Away from those two stories, I would be remiss if I did not mention that the Reserve Bank of India’s widely respected governor, Urjit Patel, resigned suddenly Monday evening leading to a 1.5% decline in the rupee and a sharp fall in Indian equity markets Tuesday. But then, results from recent local elections seemed to shift toward the ruling BJP, instilling a bit more confidence that PM Modi will be able to be reelected next year. Given the perception of his market/business friendliness, that change precipitated a sharp reversal in markets with the rupee actually rallying 0.9% and Indian equity markets closing higher by 0.6%.
In fact, despite my warnings above, the dollar is under pressure across the board this morning while global equity markets are looking up. It seems there was a call between the US and China restarting the trade negotiation process, which was taken by investors as a sign that all would be well going forward. And while that is certainly encouraging, it seems a leap to believe a solution is at hand. However, there is no question the market is responding to that news as equity markets in Europe are all higher by between 1.0% and 2.0%, US equity futures are pointing to a 1% gain on the open, government bonds are softer across the board and the dollar is down. Even commodities are playing nice today with most rallying between 0.5%-1.0%. So everyone, RISK IS ON!!

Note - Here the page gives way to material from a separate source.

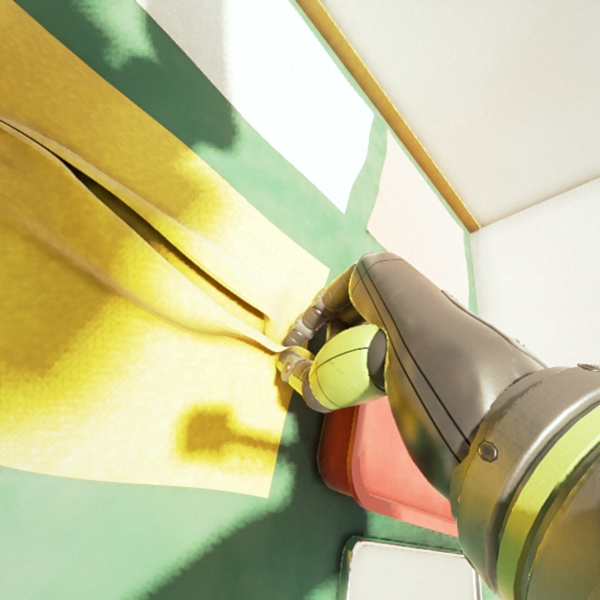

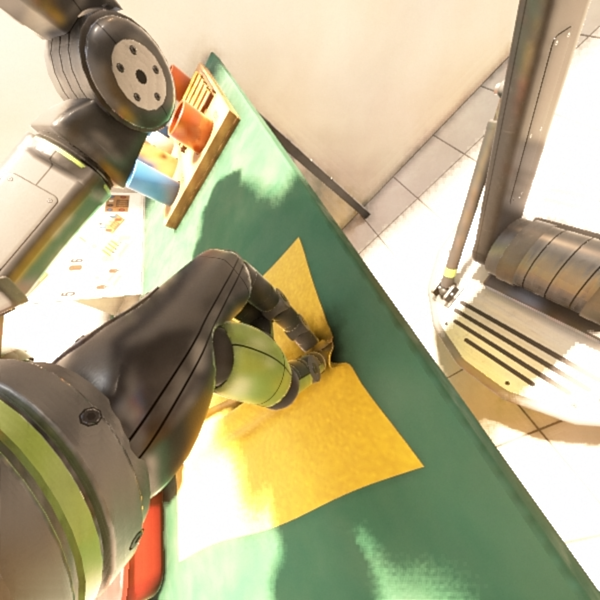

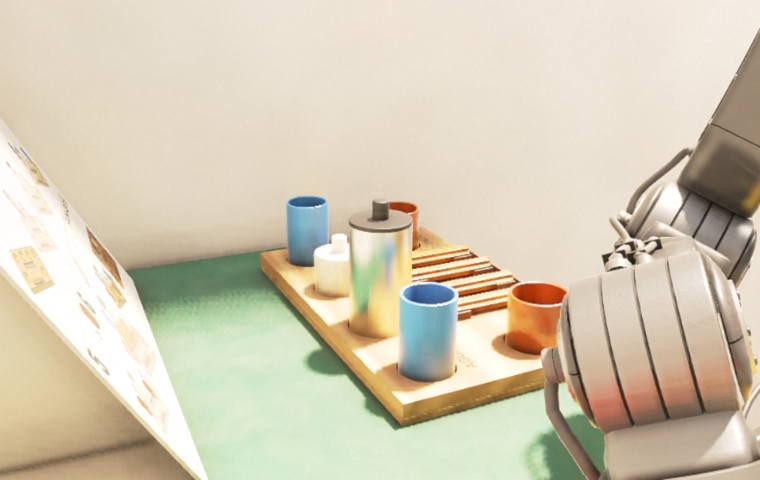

Turning to the data story, first let me say that the euro has been helped by a better than expected German ZEW Index (-17.5 vs. exp -25), while the pound has benefitted from a modestly better than expected employment report, with Average earnings rising 3.3% and the Employment Change jumping 79K. At the same time, the NFIB Small Business Optimism Index was just released at a worse than expected 104.8, indicating that the peak may well be behind us in the US economy. At 8:30 we see PPI data (exp 2.5%, 2.6% core) however, that tends not to be a significant market mover. Rather, today is shaping up as a risk-on day and unless there is a change in the tone of the trade talks, there is no reason to believe that will change. Accordingly, for hedgers, take advantage of the pop in currencies as the big picture continues to point toward eventual further dollar strength.